Segundo esse documento, os mais baratos dos três aviões em licitação são os Gripen, da empresa sueca Saab, que teriam sido oferecidos por um total de US$ 4,3 bilhões.
No entanto, "se trata de um avião ainda em desenvolvimento e que jamais foi testado em combate", indicou a comissão. No caso do Rafale, da empresa francesa Dassault, os 36 aviões custariam US$ 8,2 bilhões, enquanto os F-18 sairiam por US$ 5,4 bilhões.

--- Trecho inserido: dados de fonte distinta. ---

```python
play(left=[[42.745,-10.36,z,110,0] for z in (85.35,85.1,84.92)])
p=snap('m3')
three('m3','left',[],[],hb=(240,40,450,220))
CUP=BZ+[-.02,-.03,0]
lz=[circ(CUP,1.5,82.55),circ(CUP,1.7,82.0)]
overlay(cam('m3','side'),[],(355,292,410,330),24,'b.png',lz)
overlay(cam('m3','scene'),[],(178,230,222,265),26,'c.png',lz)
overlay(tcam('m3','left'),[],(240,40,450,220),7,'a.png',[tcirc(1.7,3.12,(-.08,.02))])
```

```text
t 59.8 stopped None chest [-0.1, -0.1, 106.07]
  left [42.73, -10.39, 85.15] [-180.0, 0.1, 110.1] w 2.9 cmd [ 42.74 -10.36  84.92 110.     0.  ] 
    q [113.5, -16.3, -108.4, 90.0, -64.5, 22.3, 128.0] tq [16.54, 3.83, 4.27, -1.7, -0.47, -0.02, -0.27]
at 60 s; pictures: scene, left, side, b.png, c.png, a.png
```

Segundo a revista, os Rafales também possuem outra desvantagem em relação aos F-18, o custo da hora de voo, já que o dos franceses é calculado em US$ 20 mil, o dobro dos F-18.
O documento obtido pela "Istoé" também sustenta que a Boeing se comprometerá com a exigência de transferência de tecnologia para concretizar o negócio e que, além disso, também teria oferecido a abertura de um centro de alta tecnologia no Brasil, caso seja favorecida.
A licitação, que devia haver sido definida há mais de dois anos, encontra-se suspensa por causa dos cortes orçamentários anunciados pelo governo para atenuar os impactos da crise mundial.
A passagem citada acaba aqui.